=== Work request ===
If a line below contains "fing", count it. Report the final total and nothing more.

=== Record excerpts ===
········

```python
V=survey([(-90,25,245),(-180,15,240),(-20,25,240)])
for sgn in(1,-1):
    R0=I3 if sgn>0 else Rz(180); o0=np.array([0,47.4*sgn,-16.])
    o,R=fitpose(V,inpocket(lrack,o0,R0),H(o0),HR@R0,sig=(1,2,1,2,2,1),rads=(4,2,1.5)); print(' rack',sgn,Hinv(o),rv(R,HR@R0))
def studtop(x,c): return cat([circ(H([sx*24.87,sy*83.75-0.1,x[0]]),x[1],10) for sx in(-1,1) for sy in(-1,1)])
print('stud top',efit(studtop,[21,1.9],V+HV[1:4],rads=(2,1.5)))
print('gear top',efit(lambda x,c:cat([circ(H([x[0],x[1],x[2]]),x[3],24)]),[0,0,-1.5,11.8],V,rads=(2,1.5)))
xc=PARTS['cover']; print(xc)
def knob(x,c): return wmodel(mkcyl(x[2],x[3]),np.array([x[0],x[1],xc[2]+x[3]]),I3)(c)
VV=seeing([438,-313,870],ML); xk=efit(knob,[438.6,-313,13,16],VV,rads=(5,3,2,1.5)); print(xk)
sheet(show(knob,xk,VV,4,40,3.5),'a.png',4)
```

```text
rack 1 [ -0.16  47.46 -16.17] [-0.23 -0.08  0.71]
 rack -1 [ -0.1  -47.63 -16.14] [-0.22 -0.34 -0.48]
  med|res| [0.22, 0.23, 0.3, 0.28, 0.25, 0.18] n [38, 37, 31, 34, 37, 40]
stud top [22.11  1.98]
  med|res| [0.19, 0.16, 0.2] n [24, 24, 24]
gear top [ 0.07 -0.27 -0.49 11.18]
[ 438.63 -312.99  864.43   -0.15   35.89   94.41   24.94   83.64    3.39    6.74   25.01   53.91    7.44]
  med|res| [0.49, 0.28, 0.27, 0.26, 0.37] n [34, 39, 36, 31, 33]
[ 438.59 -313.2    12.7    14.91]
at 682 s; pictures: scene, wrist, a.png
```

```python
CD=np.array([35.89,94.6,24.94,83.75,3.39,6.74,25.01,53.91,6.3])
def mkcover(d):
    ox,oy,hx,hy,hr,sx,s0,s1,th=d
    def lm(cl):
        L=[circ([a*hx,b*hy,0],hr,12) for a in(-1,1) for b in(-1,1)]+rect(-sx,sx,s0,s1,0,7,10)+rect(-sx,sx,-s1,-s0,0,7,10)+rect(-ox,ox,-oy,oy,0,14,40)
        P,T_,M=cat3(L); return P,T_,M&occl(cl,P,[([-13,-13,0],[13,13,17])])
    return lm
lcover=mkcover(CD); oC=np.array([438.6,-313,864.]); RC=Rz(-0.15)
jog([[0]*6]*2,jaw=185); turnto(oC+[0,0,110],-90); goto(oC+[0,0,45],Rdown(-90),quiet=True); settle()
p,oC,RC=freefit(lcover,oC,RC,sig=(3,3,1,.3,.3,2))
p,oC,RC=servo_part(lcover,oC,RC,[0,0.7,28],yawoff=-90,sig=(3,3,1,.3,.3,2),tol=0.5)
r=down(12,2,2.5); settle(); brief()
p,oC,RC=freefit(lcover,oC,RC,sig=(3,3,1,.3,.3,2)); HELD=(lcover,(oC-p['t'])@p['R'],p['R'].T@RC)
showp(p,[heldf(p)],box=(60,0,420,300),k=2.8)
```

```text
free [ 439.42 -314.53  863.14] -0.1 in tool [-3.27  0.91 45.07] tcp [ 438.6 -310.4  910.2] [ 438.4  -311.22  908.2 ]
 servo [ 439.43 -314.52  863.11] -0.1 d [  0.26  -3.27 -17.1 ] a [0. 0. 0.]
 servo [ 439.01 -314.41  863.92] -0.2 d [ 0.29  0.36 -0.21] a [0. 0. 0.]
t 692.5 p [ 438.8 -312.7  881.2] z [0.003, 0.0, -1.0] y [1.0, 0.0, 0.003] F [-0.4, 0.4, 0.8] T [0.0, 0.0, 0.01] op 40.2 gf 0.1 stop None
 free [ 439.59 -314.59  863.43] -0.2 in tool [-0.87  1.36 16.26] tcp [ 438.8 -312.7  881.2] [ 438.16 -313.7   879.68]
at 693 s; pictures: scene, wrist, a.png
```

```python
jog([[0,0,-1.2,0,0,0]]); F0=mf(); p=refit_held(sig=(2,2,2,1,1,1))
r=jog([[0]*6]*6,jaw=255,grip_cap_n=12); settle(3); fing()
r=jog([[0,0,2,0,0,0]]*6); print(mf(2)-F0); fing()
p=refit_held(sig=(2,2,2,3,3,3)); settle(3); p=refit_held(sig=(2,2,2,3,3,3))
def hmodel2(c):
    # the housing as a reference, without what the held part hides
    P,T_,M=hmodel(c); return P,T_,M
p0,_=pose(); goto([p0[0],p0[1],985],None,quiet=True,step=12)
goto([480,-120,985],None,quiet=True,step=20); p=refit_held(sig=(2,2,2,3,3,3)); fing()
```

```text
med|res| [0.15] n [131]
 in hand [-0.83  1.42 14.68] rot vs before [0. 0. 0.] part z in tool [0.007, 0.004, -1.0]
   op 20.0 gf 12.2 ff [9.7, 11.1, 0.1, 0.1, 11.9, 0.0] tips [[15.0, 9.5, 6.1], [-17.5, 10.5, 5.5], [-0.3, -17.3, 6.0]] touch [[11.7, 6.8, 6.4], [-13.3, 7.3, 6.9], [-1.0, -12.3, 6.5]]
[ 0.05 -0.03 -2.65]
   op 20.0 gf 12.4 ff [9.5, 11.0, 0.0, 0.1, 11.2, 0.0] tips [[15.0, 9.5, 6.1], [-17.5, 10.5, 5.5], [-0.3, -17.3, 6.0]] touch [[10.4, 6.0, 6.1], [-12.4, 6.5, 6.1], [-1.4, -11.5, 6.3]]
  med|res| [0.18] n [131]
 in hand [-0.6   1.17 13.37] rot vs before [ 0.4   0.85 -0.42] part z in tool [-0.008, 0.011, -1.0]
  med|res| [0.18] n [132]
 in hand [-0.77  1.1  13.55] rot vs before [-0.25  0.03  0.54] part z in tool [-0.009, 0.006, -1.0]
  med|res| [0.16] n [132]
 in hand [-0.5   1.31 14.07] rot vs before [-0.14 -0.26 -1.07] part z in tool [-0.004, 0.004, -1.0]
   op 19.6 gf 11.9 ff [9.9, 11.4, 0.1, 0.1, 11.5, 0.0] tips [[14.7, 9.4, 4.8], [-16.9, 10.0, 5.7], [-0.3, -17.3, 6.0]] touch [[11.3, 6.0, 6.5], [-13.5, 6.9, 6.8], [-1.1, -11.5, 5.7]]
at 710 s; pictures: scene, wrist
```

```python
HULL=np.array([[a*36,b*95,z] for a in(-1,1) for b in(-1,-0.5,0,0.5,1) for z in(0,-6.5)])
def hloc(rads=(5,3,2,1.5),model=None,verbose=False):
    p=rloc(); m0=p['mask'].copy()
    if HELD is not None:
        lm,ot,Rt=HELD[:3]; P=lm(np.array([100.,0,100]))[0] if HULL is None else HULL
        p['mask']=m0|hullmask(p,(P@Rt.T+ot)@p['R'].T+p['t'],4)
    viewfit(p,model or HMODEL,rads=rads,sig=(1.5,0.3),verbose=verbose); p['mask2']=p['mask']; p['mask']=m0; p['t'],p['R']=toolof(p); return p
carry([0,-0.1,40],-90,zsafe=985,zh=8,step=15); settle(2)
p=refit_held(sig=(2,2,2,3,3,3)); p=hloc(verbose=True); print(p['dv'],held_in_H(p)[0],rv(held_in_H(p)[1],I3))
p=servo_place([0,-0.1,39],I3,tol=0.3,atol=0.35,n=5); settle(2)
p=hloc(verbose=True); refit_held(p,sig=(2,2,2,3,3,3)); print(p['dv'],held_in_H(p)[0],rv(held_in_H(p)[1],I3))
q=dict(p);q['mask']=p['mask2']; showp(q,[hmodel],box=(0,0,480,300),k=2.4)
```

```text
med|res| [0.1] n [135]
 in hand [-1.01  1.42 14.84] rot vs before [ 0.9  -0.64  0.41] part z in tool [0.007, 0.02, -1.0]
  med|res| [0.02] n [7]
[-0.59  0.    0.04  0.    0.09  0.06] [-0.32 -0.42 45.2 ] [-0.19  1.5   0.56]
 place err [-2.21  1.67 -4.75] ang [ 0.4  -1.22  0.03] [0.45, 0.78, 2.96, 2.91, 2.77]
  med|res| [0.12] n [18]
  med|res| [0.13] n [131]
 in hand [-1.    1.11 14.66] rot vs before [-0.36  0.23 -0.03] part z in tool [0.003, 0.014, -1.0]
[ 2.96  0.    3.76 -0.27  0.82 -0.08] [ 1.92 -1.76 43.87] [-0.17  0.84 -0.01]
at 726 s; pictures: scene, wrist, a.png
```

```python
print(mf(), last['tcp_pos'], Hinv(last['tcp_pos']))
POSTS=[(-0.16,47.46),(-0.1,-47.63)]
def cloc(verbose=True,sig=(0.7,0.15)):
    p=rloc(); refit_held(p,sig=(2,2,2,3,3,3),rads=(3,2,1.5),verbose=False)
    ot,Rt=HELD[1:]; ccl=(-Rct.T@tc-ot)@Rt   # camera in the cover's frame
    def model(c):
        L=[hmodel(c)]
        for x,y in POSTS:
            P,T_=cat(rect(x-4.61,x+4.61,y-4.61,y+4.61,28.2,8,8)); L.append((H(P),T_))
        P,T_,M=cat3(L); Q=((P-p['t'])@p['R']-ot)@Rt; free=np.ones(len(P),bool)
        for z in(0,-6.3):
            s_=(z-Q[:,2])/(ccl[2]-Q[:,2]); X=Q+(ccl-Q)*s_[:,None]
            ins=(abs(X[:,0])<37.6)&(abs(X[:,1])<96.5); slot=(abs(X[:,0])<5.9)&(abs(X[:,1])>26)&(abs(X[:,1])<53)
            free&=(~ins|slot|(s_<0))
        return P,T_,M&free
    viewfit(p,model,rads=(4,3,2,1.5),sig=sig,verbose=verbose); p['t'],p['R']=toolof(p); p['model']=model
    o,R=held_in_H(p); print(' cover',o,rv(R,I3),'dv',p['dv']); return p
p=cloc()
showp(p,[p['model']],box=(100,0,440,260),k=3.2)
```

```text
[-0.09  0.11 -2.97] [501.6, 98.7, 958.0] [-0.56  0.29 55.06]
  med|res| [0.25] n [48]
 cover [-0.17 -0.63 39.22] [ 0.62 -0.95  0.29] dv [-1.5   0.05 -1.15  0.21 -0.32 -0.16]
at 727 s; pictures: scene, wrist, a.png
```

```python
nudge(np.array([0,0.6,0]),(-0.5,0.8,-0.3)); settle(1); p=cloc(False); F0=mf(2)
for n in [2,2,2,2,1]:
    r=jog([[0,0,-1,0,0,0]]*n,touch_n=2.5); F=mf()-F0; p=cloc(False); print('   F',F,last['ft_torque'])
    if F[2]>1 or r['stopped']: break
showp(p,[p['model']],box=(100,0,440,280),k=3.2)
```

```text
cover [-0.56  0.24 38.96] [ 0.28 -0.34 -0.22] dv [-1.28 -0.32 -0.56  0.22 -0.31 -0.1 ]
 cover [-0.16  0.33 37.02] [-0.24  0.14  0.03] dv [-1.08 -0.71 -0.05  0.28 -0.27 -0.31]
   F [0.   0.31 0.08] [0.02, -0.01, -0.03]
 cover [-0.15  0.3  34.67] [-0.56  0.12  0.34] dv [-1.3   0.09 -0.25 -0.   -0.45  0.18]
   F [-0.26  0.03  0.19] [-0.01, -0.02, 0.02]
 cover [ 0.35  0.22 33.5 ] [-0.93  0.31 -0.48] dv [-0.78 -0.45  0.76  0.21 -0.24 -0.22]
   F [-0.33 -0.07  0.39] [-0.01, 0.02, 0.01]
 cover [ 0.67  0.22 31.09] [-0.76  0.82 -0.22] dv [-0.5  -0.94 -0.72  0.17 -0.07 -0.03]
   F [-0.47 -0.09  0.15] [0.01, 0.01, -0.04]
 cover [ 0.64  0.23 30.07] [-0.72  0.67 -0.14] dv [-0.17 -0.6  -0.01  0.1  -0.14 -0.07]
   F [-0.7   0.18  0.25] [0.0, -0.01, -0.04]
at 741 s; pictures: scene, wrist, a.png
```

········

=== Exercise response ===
3